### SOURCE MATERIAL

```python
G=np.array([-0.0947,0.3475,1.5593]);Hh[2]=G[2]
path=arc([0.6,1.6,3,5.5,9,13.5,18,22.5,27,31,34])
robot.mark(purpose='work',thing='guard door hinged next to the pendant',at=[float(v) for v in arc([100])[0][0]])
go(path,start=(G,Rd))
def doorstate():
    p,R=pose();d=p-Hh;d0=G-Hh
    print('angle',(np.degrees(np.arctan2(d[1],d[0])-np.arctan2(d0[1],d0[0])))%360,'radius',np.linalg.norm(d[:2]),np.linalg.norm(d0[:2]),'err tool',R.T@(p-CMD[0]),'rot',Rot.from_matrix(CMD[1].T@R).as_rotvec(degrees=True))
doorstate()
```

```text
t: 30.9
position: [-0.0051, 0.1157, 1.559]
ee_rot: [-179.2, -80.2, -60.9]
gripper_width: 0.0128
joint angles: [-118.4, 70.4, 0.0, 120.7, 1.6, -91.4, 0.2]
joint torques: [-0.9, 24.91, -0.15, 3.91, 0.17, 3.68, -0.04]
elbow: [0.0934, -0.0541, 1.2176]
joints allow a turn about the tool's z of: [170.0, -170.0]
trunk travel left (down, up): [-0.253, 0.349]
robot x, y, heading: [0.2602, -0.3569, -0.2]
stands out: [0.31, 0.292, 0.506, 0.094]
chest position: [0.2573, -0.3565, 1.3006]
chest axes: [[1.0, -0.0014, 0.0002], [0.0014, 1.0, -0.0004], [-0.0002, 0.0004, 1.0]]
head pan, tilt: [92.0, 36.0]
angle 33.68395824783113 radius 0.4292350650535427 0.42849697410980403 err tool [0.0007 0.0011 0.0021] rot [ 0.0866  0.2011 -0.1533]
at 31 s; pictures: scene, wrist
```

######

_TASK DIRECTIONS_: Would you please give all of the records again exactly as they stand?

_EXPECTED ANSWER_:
```python
G=np.array([-0.0947,0.3475,1.5593]);Hh[2]=G[2]
path=arc([0.6,1.6,3,5.5,9,13.5,18,22.5,27,31,34])
robot.mark(purpose='work',thing='guard door hinged next to the pendant',at=[float(v) for v in arc([100])[0][0]])
go(path,start=(G,Rd))
def doorstate():
    p,R=pose();d=p-Hh;d0=G-Hh
    print('angle',(np.degrees(np.arctan2(d[1],d[0])-np.arctan2(d0[1],d0[0])))%360,'radius',np.linalg.norm(d[:2]),np.linalg.norm(d0[:2]),'err tool',R.T@(p-CMD[0]),'rot',Rot.from_matrix(CMD[1].T@R).as_rotvec(degrees=True))
doorstate()
```

```text
t: 30.9
position: [-0.0051, 0.1157, 1.559]
ee_rot: [-179.2, -80.2, -60.9]
gripper_width: 0.0128
joint angles: [-118.4, 70.4, 0.0, 120.7, 1.6, -91.4, 0.2]
joint torques: [-0.9, 24.91, -0.15, 3.91, 0.17, 3.68, -0.04]
elbow: [0.0934, -0.0541, 1.2176]
joints allow a turn about the tool's z of: [170.0, -170.0]
trunk travel left (down, up): [-0.253, 0.349]
robot x, y, heading: [0.2602, -0.3569, -0.2]
stands out: [0.31, 0.292, 0.506, 0.094]
chest position: [0.2573, -0.3565, 1.3006]
chest axes: [[1.0, -0.0014, 0.0002], [0.0014, 1.0, -0.0004], [-0.0002, 0.0004, 1.0]]
head pan, tilt: [92.0, 36.0]
angle 33.68395824783113 radius 0.4292350650535427 0.42849697410980403 err tool [0.0007 0.0011 0.0021] rot [ 0.0866  0.2011 -0.1533]
at 31 s; pictures: scene, wrist
```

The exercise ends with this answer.